There are many others at Microsoft who deserve our thanks for reviewing slides, code samples, and chapters, including Mike Ammerlann, Rob Howard, Brad Stevenson, Mike Morton, Reza Chitsaz, Chris (CJ) Johnson, Ryan Duguid, Paul Andrew, Richard Riley, Mike Gannotti, Arpan Shah, John Durant, Doug Mahugh, Mauricio Ordonez, Elisabeth Olson, Kirk Evans, Pej Javaheri, Steve Tullis, Matthew Burnett, Javier Dalzell, Harneet Sidhana, Eilene Hao, Umesh Unnikrishnan, Boris Scholl, Maxim Lukiyanov, Jie Li, Johanna White, and Jon Flanders. There are also folks on the MSDN team who helped in countless ways, including Randall Isenhour, Uma Subramanian, Beck Andros, and Jean Philippe Bagel.
We would like to thank our fellow colleagues at Critical Path Training for their valuable insight and feedback during the project, including Maurice Prather, Asif Rehmani, Matthew McDermott, Chris Predeek, and Karine Bosch. A special thanks also goes to Meredith Connell, Marshall Butler, and Maggie Smith for keeping our company afloat as the authors constantly disappeared into their SharePoint VMs for days at a time.

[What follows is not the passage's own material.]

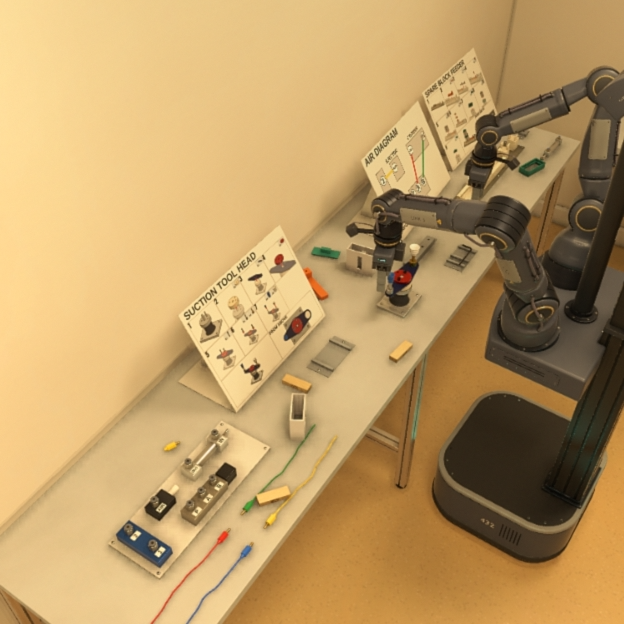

We would like to thank the SharePoint MVP community past and present, whose collective output has taught the industry so much about the SharePoint platform. Our special thanks goes out to Melissa Travers, April Dalke, Dan Larson, Spencer Harbar, Rob Foster, Todd (T-Bag) Baginski, Rob Bogue, Dan Holme, Ben Robb, Andrew Woodward, Reza Alirezaei, Eric Shupps, Gary Lapointe, Jan Tielens, Tony Bierman, Natalya Voskresenskaya, Carsten Keutmann, Shane Young, Darrin Bishop, Renaud Comte, Mirjam van Olst, Jeremy Sublett, Loke Kit Kai, Todd Bleeker, Sahil Malik, Bill English, Joris Poelmans, Nick Swan, Matt Ranlett, Dave McMahon, Adam Buenz, Steve Smith, Stephen Cummins, Todd Klindt, John F. Holliday, Ton Stegeman, Chandima Kulathilake, Penelope Coventry, Chris OBrien, Tobias Zimmergren, Waldek Mastykarz, Randy Drisgill, Jeremy Thake, Liam Cleary, Ludovic Lefort, Martin Harwar, Debbie Ireland, Brendon Schwartz, Paul Schaeflein, Becky Bertram, Wictor Wilen, Heather Solomon, Dustin Miller, Cornelius J. van Dyk, Bob Fox, and even the infamous Ben Can you believe Im still talking Curry.

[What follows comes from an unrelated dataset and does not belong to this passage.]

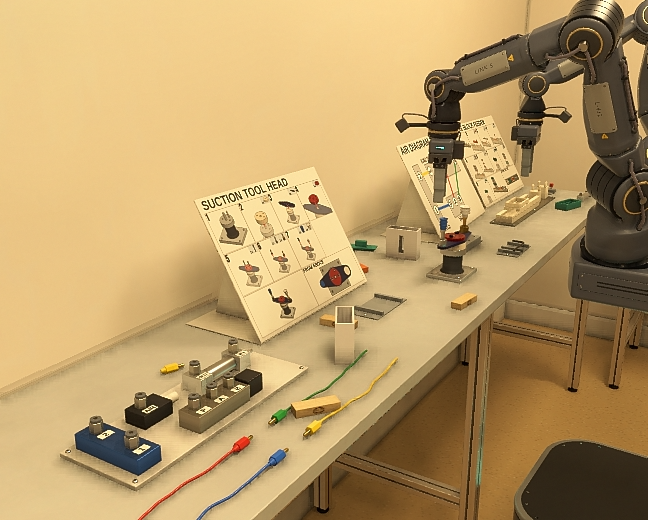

We would also like to thank everyone on the publishing side who made this book possible. Thanks to everyone at Microsoft Press and OReilly. This includes Ben Ryan, who helped us put together the original contract, and the production staff made up of Dan Fauxsmith, Sumita Mukherji, Holly Bauer, and Linda Allen. Special thanks goes out to Ken Brown, who had the challenging task of getting us to ship our chapters on schedule. If not for Ken and his cattle prod, Ted would no doubt still be writing and rewriting trying to get the explanation of page ghosting just a tad more clear and concise.